Biotech Values

[DewDiligence]

FDA approves Teva’s “authorized” generic Effexor XR; the product will be launched July 1 pursuant to a prior settlement with Wyeth:

http://finance.yahoo.com/news/Teva-Announces-Approval-of-bw-2885306480.html?x=0&.v=1

This is a highly consequential launch for Teva because:

• Effexor XR has annualized US sales of $2.4B (based on PFE’s 1Q10 report);

• As part of the 2005 settlement between Wyeth and Teva, Wyeth (now PFE) will not grant any company other than Teva the right to launch a generic Effexor XR until 6/1/11, and hence Teva will have at least eleven months in the market as the sole US generic; and

• The Effexor XR patents in the Orange Book preclude anyone from making a non-at-risk launch of generic Effexor without PFE’s permission until Dec 2013 (and possibly later than that).
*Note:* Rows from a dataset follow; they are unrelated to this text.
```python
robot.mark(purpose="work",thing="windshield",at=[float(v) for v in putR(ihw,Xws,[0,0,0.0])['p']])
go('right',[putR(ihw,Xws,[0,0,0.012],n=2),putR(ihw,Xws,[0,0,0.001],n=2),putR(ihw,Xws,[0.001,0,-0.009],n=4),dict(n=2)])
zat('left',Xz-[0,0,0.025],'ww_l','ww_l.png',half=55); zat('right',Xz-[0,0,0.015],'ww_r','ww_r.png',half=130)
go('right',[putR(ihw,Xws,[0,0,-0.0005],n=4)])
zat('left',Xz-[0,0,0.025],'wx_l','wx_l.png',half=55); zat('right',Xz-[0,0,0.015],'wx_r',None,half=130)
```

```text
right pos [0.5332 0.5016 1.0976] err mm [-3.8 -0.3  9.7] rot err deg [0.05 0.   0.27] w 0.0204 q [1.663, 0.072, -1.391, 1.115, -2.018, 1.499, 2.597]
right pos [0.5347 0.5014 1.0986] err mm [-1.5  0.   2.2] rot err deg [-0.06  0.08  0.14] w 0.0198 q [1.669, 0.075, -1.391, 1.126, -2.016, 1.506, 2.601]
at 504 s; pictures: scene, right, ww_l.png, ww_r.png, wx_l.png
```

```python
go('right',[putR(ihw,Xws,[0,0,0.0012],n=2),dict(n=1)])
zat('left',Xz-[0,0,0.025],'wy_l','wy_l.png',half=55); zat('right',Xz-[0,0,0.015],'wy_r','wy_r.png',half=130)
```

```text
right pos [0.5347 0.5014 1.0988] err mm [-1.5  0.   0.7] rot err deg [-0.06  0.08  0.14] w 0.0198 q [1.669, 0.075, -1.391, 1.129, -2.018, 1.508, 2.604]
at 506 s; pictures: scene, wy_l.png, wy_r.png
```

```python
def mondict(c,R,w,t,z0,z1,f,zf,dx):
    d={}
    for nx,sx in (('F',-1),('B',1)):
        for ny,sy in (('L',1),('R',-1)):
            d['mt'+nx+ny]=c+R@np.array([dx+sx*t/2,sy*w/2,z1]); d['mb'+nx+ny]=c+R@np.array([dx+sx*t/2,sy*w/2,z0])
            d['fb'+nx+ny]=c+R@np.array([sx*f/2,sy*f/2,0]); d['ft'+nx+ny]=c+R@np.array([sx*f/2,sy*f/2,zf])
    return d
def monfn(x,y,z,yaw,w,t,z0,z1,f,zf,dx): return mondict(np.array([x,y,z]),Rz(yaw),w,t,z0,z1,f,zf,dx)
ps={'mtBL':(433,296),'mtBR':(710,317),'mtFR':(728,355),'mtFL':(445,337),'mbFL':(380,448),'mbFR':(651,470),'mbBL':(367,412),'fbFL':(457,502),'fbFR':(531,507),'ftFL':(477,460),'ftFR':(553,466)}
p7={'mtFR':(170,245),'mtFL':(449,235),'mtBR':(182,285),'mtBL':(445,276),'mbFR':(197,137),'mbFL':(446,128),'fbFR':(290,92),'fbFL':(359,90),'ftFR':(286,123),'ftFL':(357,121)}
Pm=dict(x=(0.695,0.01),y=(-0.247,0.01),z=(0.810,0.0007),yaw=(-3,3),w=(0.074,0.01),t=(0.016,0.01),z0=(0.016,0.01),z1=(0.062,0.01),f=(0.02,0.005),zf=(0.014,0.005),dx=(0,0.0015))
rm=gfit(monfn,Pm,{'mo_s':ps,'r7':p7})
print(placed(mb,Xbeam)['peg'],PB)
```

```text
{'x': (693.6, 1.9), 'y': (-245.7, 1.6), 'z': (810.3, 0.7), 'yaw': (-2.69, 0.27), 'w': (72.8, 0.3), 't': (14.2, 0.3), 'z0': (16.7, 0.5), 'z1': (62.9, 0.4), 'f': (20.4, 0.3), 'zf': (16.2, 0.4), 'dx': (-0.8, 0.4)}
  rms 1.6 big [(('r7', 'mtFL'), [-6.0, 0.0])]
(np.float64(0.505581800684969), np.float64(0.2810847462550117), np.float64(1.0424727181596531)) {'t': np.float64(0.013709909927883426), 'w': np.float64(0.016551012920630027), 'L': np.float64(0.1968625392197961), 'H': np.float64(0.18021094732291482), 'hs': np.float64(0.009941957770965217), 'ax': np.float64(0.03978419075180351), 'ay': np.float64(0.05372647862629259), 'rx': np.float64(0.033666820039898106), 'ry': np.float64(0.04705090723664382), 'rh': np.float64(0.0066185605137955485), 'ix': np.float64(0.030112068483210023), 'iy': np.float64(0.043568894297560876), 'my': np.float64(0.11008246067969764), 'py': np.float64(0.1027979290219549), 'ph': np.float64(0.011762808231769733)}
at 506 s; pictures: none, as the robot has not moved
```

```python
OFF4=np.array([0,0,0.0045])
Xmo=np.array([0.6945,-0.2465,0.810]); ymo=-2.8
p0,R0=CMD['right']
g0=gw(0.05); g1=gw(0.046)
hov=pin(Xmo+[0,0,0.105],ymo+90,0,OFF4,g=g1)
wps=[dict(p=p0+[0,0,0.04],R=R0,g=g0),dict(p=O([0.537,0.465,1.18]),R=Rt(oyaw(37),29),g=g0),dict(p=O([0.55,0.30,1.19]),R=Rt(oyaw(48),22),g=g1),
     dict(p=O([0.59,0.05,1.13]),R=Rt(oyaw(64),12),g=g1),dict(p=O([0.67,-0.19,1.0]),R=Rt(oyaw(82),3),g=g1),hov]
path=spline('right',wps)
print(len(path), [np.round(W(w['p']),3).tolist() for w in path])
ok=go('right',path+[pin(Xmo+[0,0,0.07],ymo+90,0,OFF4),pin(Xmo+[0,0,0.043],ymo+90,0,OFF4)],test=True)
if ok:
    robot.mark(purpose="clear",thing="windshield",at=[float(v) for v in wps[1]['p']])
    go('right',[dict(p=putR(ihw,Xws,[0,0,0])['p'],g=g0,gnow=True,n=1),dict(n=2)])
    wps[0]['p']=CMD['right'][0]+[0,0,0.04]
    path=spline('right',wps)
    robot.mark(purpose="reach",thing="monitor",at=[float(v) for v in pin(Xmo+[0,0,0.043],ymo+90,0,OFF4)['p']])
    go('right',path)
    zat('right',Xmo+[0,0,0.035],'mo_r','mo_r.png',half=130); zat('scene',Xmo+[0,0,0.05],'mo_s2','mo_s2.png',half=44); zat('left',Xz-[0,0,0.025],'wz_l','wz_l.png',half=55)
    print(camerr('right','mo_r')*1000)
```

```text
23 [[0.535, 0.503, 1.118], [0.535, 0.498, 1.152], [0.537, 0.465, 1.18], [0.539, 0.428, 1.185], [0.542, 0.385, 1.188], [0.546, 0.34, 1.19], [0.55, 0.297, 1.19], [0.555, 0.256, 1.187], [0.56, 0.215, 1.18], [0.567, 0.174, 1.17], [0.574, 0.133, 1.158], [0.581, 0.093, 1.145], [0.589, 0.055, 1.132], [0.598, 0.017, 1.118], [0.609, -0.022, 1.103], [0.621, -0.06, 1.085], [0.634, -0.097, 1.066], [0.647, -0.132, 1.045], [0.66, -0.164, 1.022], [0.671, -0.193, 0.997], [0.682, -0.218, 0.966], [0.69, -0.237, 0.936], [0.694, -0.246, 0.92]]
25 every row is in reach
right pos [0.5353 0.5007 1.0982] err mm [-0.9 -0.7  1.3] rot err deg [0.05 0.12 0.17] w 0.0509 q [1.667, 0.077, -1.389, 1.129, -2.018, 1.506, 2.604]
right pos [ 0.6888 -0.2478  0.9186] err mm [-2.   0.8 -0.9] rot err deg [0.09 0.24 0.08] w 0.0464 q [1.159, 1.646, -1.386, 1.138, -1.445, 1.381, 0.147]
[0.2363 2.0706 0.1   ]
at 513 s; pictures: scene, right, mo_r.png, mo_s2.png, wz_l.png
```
Thus, Teva’s period of exclusivity could last even longer than the eleven months indicated above.

The Effexor XR situation has been known to investors for some time, so it’s unlikely that Teva will get an immediate pop from this news. However, some analysts may not have incorporated into their models the likelihood of Teva’s having a sole US generic for substantially longer than the usual 180 days.